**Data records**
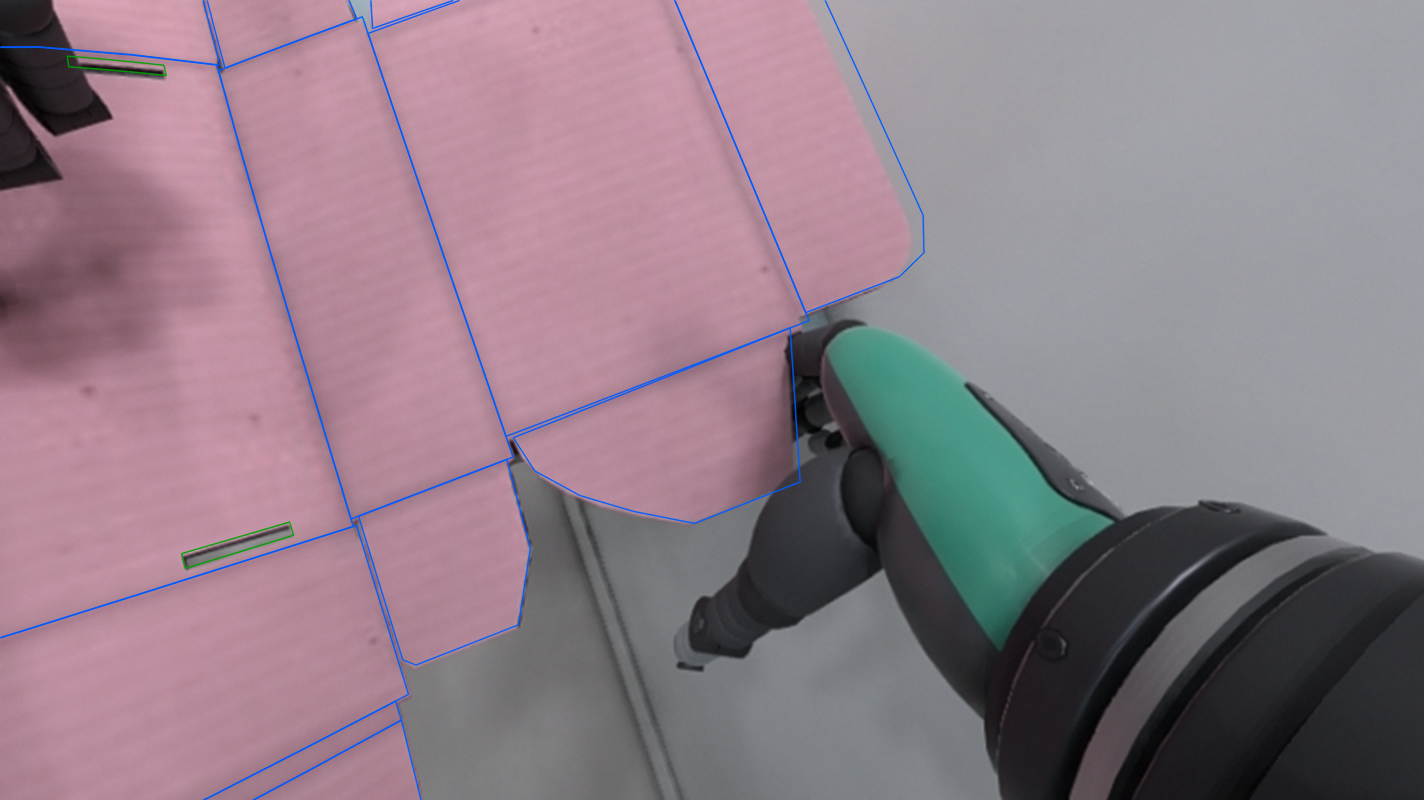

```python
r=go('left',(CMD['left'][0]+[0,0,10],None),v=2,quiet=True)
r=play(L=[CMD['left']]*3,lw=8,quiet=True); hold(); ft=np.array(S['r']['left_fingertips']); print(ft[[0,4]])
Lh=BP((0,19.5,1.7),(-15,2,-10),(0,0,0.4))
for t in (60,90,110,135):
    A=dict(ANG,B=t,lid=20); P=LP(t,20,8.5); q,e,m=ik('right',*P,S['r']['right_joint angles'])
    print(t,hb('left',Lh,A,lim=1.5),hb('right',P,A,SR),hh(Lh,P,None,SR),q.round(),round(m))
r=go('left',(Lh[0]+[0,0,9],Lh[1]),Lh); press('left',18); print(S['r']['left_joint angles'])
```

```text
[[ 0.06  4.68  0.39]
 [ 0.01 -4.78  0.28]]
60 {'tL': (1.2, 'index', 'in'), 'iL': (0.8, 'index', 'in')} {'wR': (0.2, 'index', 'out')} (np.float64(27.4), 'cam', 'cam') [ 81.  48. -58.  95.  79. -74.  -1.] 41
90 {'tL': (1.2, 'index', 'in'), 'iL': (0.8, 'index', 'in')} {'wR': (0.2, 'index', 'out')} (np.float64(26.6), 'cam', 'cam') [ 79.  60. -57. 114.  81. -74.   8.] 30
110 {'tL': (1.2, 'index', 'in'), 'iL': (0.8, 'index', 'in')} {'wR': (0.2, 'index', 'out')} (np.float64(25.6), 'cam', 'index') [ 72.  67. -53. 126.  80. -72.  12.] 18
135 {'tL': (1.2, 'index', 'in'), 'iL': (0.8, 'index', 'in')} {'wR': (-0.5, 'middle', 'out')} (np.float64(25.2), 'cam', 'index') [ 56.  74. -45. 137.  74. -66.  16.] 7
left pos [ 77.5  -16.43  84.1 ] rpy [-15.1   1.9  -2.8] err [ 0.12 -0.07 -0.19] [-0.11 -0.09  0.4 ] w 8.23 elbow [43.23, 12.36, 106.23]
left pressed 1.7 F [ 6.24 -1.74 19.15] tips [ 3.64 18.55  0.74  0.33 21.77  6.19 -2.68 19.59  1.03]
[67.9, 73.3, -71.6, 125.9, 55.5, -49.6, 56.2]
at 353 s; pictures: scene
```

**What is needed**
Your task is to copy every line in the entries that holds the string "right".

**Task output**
    A=dict(ANG,B=t,lid=20); P=LP(t,20,8.5); q,e,m=ik('right',*P,S['r']['right_joint angles'])
    print(t,hb('left',Lh,A,lim=1.5),hb('right',P,A,SR),hh(Lh,P,None,SR),q.round(),round(m))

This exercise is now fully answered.